As early as 1994, the New York Times ran an article about the mobile phone becoming a status symbol. And it was: back then, only the wealthiest, most successful people could make calls on the run — and it would be years before the Blackberry made doing things like checking email equally as easy. 

But it has been duly noted that in less than three decades, the mobile phone has gone from being a status symbol to being a ubiquitous technology that facilitates almost every interaction in our daily lives.

You can still find plenty of studies that claim mobile phones are status symbols. But why? Almost everyone has one, without regard to wealth or success. And consider this: Teens and 20-somethings are already changing the definition of status to include phones with cracked screens.

Mark Bauerlein, an English professor at Emory University and author of 2008 book "The Dumbest Generation: How the Digital Age Stupefies Young Americans and Jeopardizes Our Future," said a cracked phone that still works can be meaningful. "In a way, a cracked cell phone that still works means, 'Hey, my phone may have hit the ground, but it's a survivor.' And by extension the phone's owner is a survivor, too, because it's a reflection of them."

Status symbols are transient. As Sheryl Connelly, Ford’s resident futurist who tracks global consumer trends for the automaker, said, "There was a time when cars were the quintessential status symbols" — signs of freedom and independence. Now they're just something we use to get from place to place. A necessity, if you will … like a cell phone. 

Learning Opportunities

The A-List

Brian Solis, a principal analyst at Altimeter Group, a research firm focused on disruptive technology, as well as an author and blogger, has a vision of the future that involves shared experiences – the tweets, blogs, posts, comments, photos and reviews that customers share in this age of connectivity.

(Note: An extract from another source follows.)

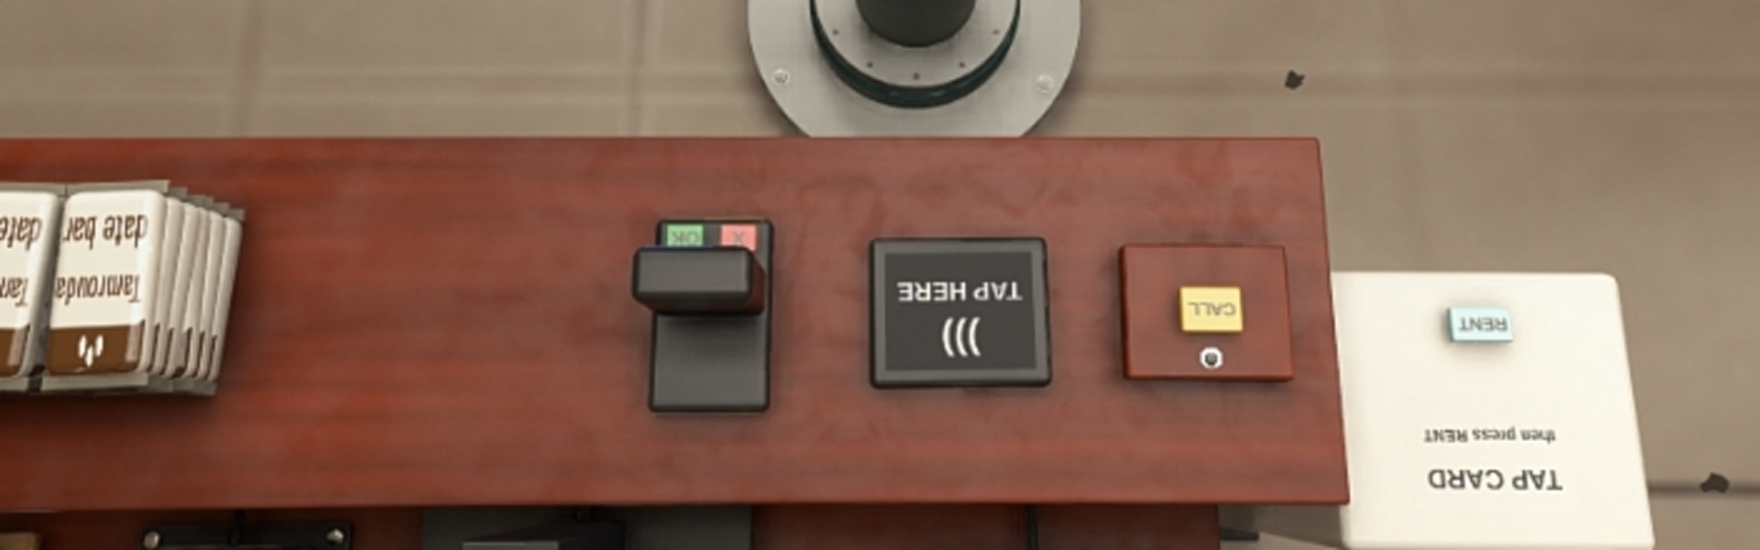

But when asked whether he foresees a possibility that some people will simply reach the point of too much connectivity, he replied thoughtfully, "Maybe. This one is hard — it gets into the psychology of why you use technology and what in it you value." 

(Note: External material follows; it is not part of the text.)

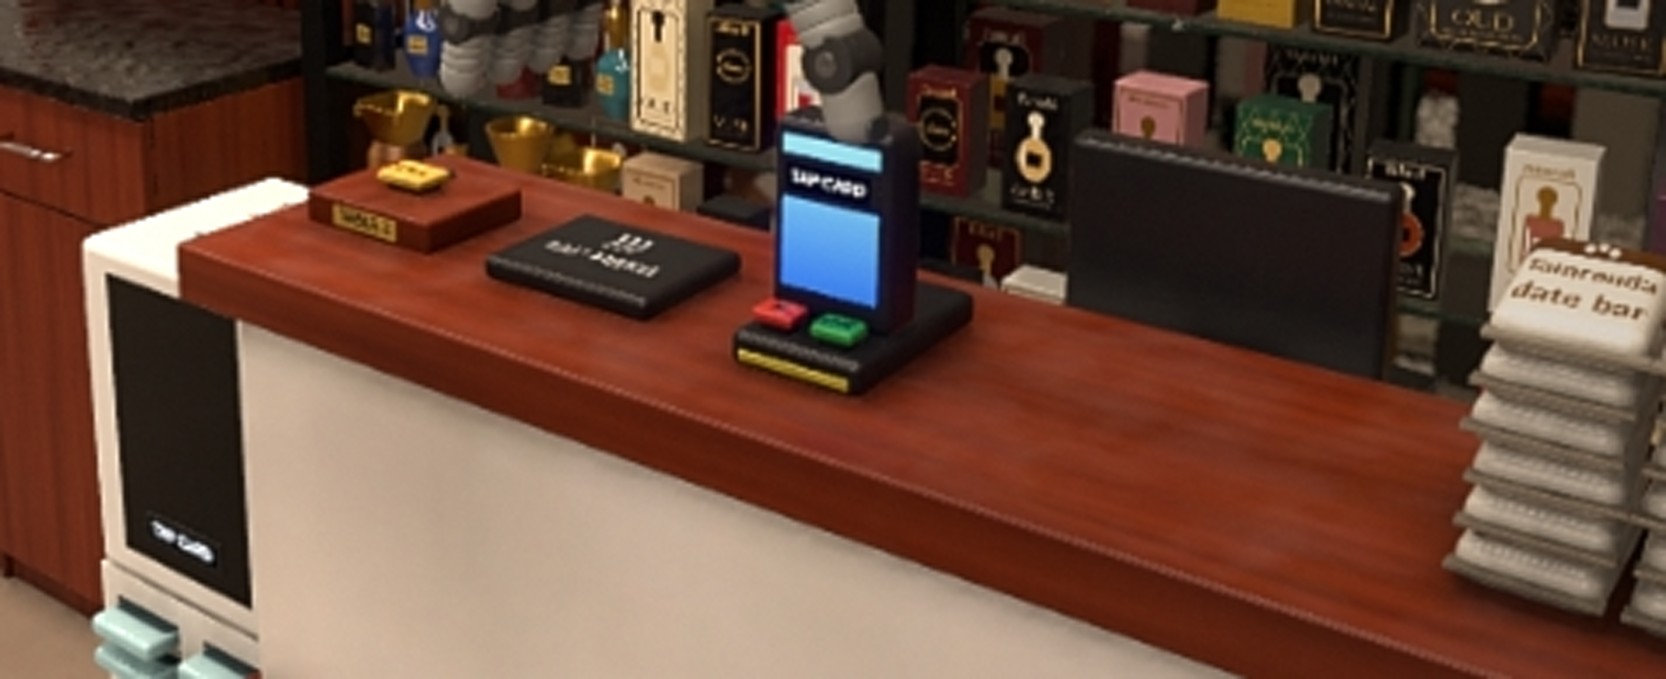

One of the great buzzwords of our time is authenticity. Everyone claims to want it. But can you find that on social media? Or are the "authentic" selves we represent simply personas of the people we dream of being? A little funnier, smarter, sexier, more interesting …

Some people claim constant connections make them anxious — there is pressure to always know what is happening, in the world and among friends. And there are the related issues of availability — do you always want everyone to know whether you are nearby and available — and anonymity  — sometimes it's just nice to be invisible.

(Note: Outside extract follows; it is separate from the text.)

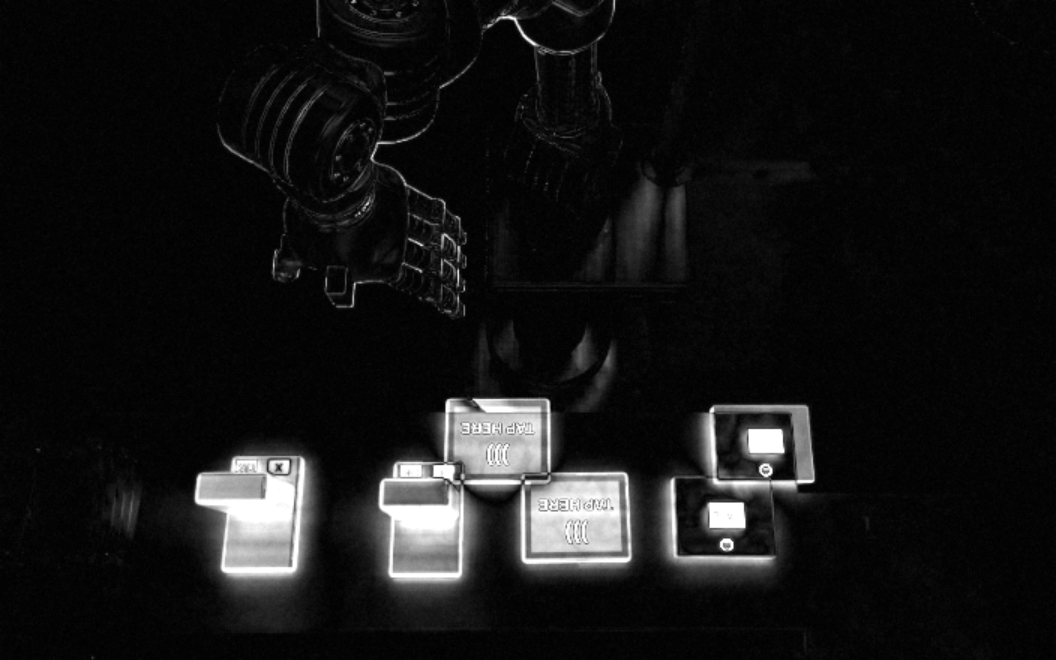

A 25-year-old woman told me she has carried a cell phone since she was in sixth grade. "It gives me a certain feeling of safety and peace of mind," she explained. "But sometimes I just want to be alone, really alone."

The word she used: "Unencumbered."

Fast Forward

Are we rushing to become totally connected at what future generations will perceive as recklessness? Some people think so. Hiam Einhorn, CEO of EZ Technologies, worries about radiation levels from cell phone use, noting that no long-term studies currently exist to definitively answer the question of whether cell phone radiation causes brain cancer. As a story in the Washington Times noted:

There is an unnerving possibility that the physical damage from electromagnetic radiation may go the route of cigarettes; a strong socio/political aggressive industry interfering with evidence until millions are addicted and many get deadly ill."

It's a hard habit to break, apparently. Remember that iPhone that went through the washing machine? After several days in a tomb of uncooked rice, my daughter decided to give it a closer look. She turned it on with both curiosity and trepidation.

And guess what? It worked. 

It may be harder to remain disconnected than we ever dreamed.